- Church: Catholic Church
- In office: 16 November 1977 – 23 June 1983
- Predecessor: Ippolito Rotoli
- Successor: William Aquin Carew
- Other post: Titular Archbishop of Numida (1973-1983)
- Previous post: Apostolic Delegate to Mexico (1973-1977)

Orders
- Ordination: 21 July 1940
- Consecration: 29 June 1973 by Pope Paul VI

Personal details
- Born: 8 April 1918 San Felice sul Panaro, Province of Modena, Kingdom of Italy
- Died: 23 June 1983 (aged 65)

= Mario Pio Gaspari =

Italian Roman Catholic priest

Mario Pio Gaspari (8 April 1918 – 23 June 1983) was an Italian prelate of the Catholic Church who worked in the diplomatic service of the Holy See.

==Biography==
Mario Pio Gaspari was born on 8 April 1918 in San Felice sul Panaro, Province of Modena. He was ordained a priest on 21 July 1940.

He entered the diplomatic service of the Holy See and devoted himself largely to Latin American affaires, serving in the nunciatures in Venezuela and Brazil.

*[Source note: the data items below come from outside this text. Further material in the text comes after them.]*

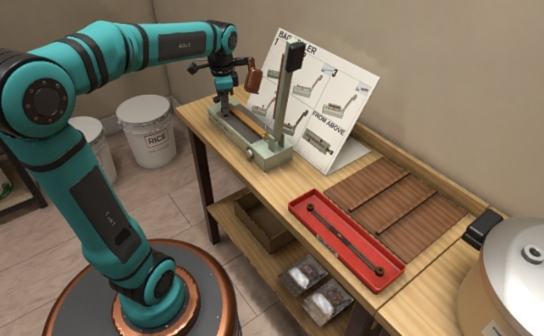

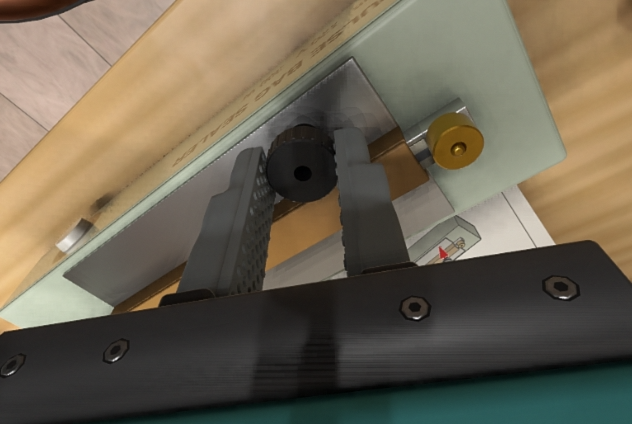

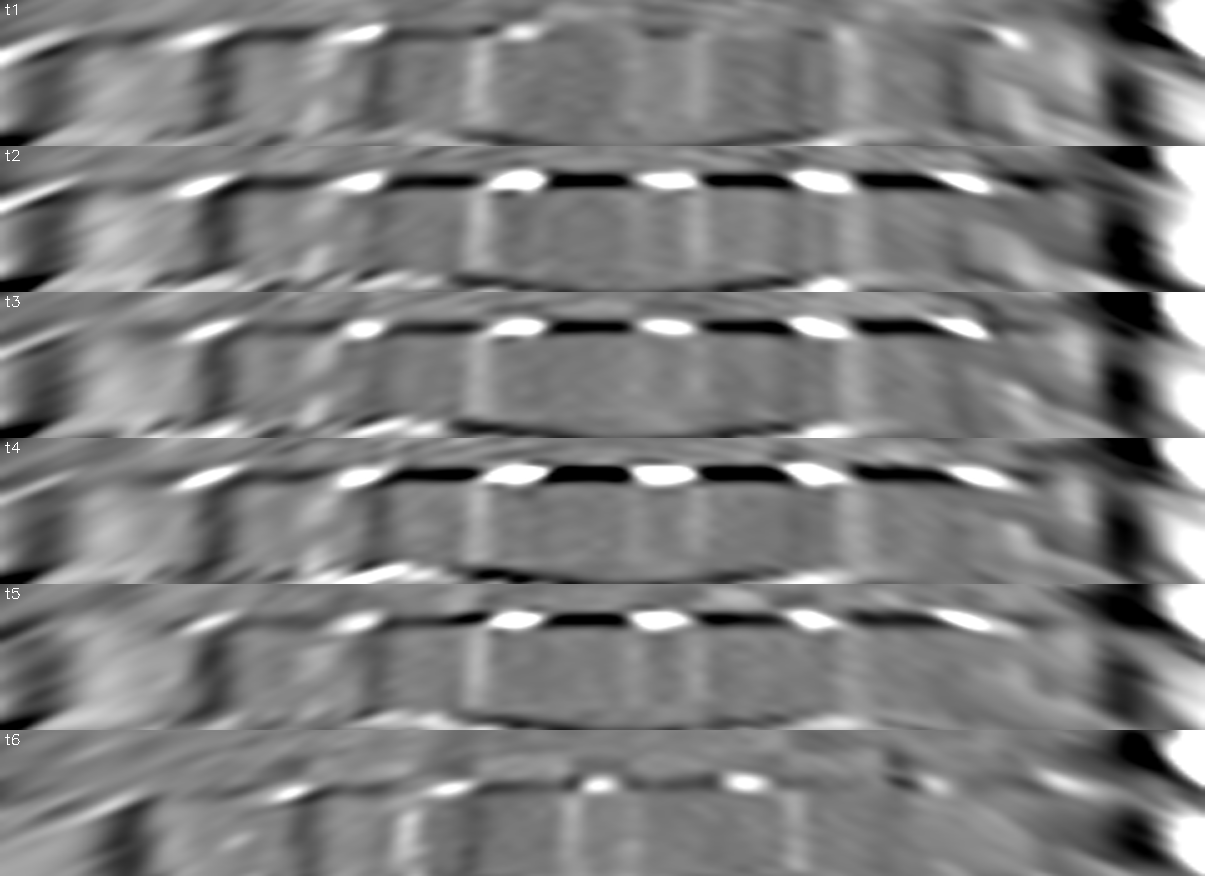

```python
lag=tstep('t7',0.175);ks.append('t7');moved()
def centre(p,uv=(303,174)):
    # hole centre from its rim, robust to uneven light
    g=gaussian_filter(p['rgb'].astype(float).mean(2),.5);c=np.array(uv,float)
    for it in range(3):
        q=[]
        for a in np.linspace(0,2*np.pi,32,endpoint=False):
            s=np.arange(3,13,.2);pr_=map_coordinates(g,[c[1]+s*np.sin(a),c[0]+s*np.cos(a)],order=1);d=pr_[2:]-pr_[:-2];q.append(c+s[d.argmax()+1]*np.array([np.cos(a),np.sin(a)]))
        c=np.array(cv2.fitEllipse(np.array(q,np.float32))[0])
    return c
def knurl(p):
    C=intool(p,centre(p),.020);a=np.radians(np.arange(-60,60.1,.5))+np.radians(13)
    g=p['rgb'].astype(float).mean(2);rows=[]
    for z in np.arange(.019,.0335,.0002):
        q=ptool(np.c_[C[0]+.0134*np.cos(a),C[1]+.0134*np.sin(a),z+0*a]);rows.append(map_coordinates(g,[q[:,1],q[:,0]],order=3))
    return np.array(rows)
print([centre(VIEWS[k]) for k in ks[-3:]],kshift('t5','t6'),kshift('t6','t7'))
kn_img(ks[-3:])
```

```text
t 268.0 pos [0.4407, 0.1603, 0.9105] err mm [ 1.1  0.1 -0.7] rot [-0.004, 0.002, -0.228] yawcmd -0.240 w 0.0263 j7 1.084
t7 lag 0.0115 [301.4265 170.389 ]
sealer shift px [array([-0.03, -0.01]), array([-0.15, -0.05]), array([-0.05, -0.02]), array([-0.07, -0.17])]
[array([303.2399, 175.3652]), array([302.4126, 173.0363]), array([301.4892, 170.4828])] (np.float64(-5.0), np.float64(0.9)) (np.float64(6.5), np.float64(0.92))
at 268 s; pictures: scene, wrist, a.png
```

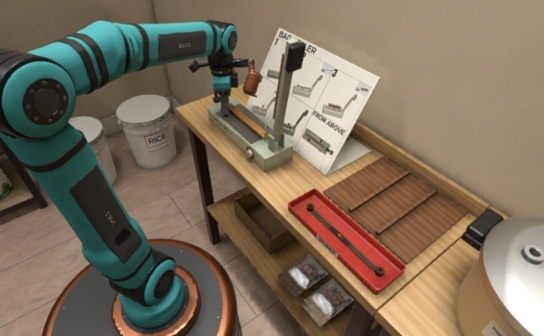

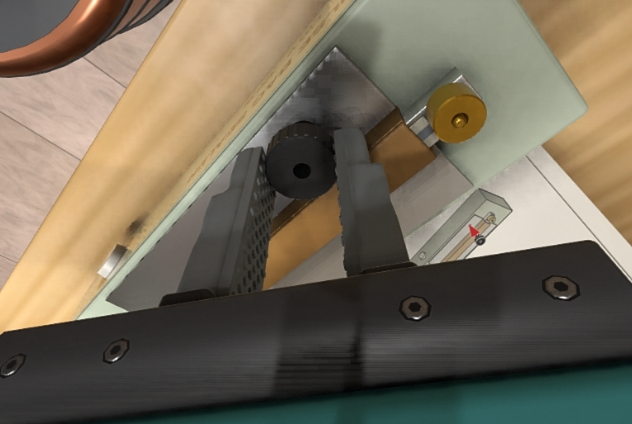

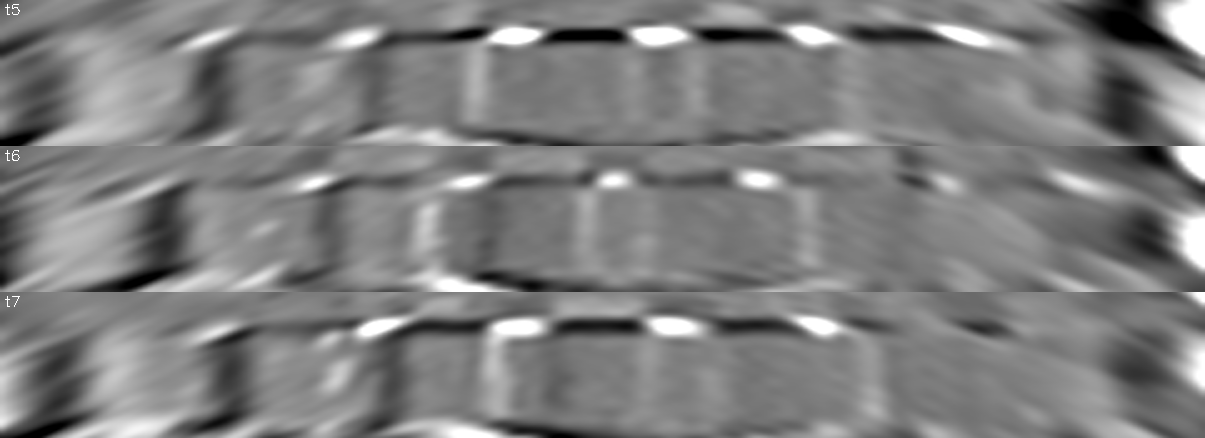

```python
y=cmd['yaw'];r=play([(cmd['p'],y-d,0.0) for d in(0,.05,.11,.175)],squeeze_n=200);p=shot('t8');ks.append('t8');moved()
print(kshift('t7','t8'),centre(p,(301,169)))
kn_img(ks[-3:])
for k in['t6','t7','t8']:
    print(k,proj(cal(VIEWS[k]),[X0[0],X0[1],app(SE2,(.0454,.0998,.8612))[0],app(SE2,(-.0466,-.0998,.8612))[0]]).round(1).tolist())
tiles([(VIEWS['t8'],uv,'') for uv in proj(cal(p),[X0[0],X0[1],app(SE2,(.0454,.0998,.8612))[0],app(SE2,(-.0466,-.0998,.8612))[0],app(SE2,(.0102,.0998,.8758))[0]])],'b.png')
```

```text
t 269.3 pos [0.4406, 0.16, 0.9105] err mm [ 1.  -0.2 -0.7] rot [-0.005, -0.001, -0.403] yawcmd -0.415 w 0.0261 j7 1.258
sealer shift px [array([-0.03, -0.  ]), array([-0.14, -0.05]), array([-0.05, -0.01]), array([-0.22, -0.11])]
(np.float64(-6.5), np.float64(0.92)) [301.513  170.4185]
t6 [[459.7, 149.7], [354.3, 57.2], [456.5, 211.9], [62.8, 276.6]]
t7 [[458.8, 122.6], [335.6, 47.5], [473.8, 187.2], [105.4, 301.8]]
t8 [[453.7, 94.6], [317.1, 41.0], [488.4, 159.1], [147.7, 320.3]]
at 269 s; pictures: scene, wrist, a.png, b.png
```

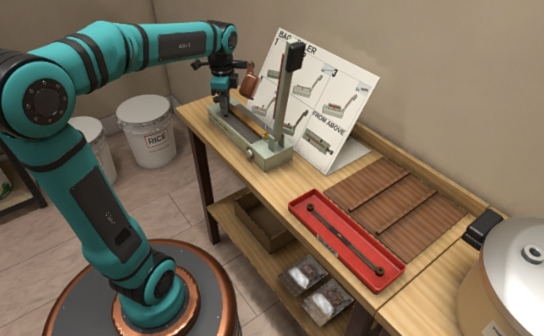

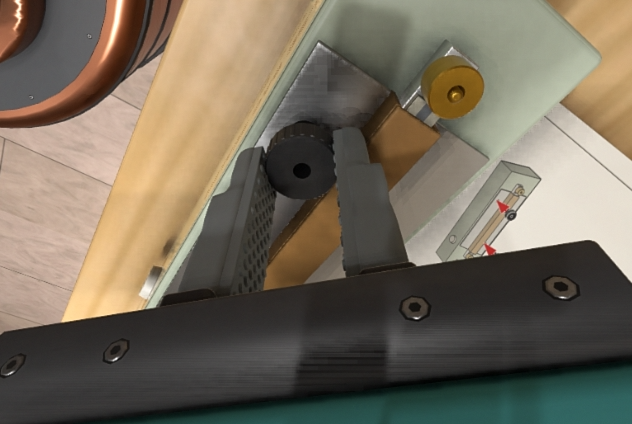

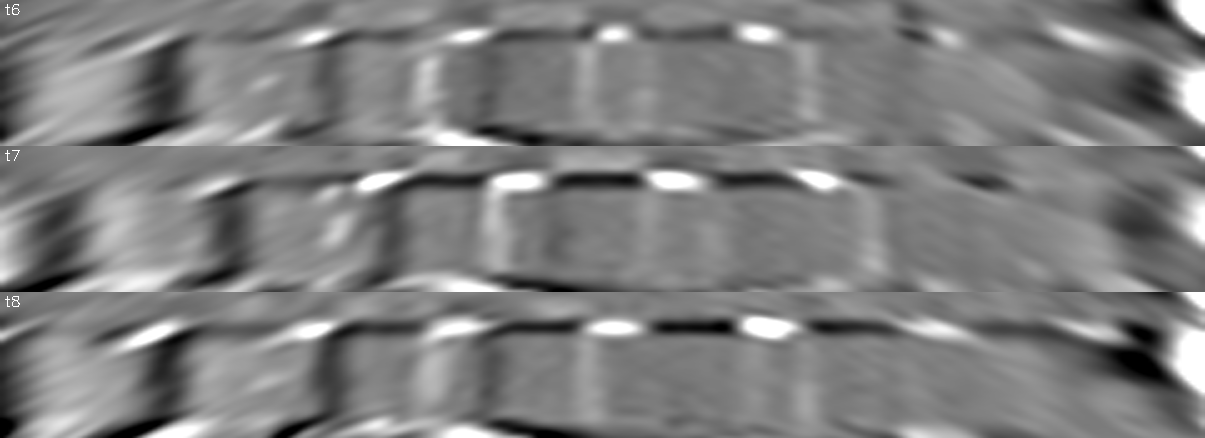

On 5 August 1967, Pope Paul named him to succeed Agostino Casaroli as Undersecretary of the Council for the Public Affairs of the Church (later merged into the Secretariat of State of the Holy See.

On 22 September 1972, the Italian government honor Grande Ufficiale Ordine al Merito della Repubblica Italiana

On 6 June 1973, Pope Paul VI appointed him Titular Archbishop of Numida and Apostolic Legate to Mexico. On 29 June 1973, he received his episcopal consecration from Pope Paul.

On 16 November 1977, Pope Paul named him Apostolic Pro-Nuncio to Japan. Pope John Paul II visited Japan in 1981 while Gaspari was nuncio there.

He died of heart failure on 23 June 1983 at the age of 65 and Japan's bishops celebrated a funeral Mass on 30 June. Casaroli, now a cardinal, spoke at his funeral in St. Peter's Basilica on 7 July 1983.